T.C.
DANIŞTAY
VERGİ DAVA DAİRELERİ GENEL KURULU
o TEŞVİK BELGELİ YATIRIMDA VERGİ İSTİSNASI (Ayni Sermaye Olarak Konulan Gayrimenkullerin Tapuya Tescili)
o VERGİ RESİM VE HARÇ İSTİSNASI (Teşvik Belgeli Yatırım - Ayni Sermaye Olarak Konulan Gayrimenkullerin Tapuya Tescili)
o AYNİ SERMAYE OLARAK KONULAN GAYRİMENKULLERİN TAPUYA TESCİLLERİ (Teşvik Belgeli - Vergi Resim ve Harç İstisnası)

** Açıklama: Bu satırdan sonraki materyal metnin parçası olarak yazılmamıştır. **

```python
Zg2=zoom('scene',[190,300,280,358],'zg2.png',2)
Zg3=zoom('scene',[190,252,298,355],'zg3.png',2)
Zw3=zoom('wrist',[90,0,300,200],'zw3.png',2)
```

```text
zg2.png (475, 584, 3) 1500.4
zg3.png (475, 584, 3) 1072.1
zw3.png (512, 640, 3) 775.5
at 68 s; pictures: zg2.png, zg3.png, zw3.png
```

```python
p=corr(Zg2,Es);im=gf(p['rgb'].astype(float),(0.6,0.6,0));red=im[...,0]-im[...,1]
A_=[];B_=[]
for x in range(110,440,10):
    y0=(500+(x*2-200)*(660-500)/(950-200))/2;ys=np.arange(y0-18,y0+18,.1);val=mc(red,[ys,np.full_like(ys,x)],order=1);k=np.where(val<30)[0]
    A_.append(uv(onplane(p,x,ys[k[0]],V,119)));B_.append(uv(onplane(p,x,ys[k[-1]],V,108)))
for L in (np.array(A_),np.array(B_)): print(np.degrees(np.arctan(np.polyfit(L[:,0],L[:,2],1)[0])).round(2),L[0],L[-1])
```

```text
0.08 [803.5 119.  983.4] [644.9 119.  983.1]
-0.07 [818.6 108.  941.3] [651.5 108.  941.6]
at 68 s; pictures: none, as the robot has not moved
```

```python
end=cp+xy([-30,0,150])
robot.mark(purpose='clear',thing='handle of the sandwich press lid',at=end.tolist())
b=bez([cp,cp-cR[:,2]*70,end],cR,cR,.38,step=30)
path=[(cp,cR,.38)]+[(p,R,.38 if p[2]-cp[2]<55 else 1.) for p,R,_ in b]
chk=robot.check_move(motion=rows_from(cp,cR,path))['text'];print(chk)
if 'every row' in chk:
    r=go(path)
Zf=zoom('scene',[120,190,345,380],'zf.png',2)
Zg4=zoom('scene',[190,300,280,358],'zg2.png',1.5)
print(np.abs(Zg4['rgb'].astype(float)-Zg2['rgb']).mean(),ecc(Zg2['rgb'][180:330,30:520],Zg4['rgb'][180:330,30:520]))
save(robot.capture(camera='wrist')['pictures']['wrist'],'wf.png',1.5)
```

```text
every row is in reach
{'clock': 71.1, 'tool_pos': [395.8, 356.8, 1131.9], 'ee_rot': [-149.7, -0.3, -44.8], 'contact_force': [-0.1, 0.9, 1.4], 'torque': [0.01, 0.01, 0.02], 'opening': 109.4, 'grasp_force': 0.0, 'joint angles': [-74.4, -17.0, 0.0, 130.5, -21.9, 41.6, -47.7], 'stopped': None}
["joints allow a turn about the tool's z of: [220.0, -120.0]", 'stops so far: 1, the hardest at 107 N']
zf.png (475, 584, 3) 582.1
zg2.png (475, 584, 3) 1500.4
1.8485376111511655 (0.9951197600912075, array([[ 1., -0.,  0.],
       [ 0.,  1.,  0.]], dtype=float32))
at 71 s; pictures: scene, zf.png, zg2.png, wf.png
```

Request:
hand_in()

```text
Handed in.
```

o GAYRİMENKULLERİN TAPUYA TESCİLLERİ (Teşvik Belgeli - Vergi Resim ve Harç İstisnası)
261
Özet : Yükümlü kurumun 8.7.1987 gün ve 18755 sayılı teşvik belgesinin incelenmesinden; belgenin üç yıldızlı otel yatırımı için verildiği, belgede döviz kazandırma taahhüdünde bulunulduğu ve yatırımın yararlanacağı teşvik tedbirleri arasında vergi, resim, harç istisnasının da sayıldığı, bu istisnanın yatırımda kullanılacak yatırım kredisine ait ikraz sözleşmesinin yapıldığı tarihte yürürlükte bulunan Bakanlar Kurulu kararı gereğince uygulanacağının açıklandığı anlaşılmaktadır.
DAVA VE KARAR:
Yukarıda anılan 1988/12811 sayılı kararın 28 inci maddesinde, sadece yatırıma ayni sermaye olarak konulan gayrimenkullerin yatırımcı şirket adına tapuya tescilleri vergi, resim ve harç istisnasından yararlandırılmıştır. Yükümlü kurumun inşa ettirdiği otelin yatırıma ayni sermaye olarak konulduğu yolunda herhangi bir iddia ve kanıt bulunmadığından, anılan otelin tapuya tescili sırasında 492 sayılı Harçlar Kanununa bağlı 4 sayılı tarifenin 13/a pozisyonuna göre tarh edilen tapu harcı; vergi, resim ve harç istisnası kapsamı dışında kalmaktadır.
İstemin Özeti: Turistik otel yatırımı 8.7.1987 tarihli teşvik belgesine bağlanan kurumdan, inşaatın bitiminden sonra ve otelin adına tescili sırasında vergi dairesi müdürlüğünün 20.4.1988 günlü yazısı uyarınca tapu harcı alınmamıştır.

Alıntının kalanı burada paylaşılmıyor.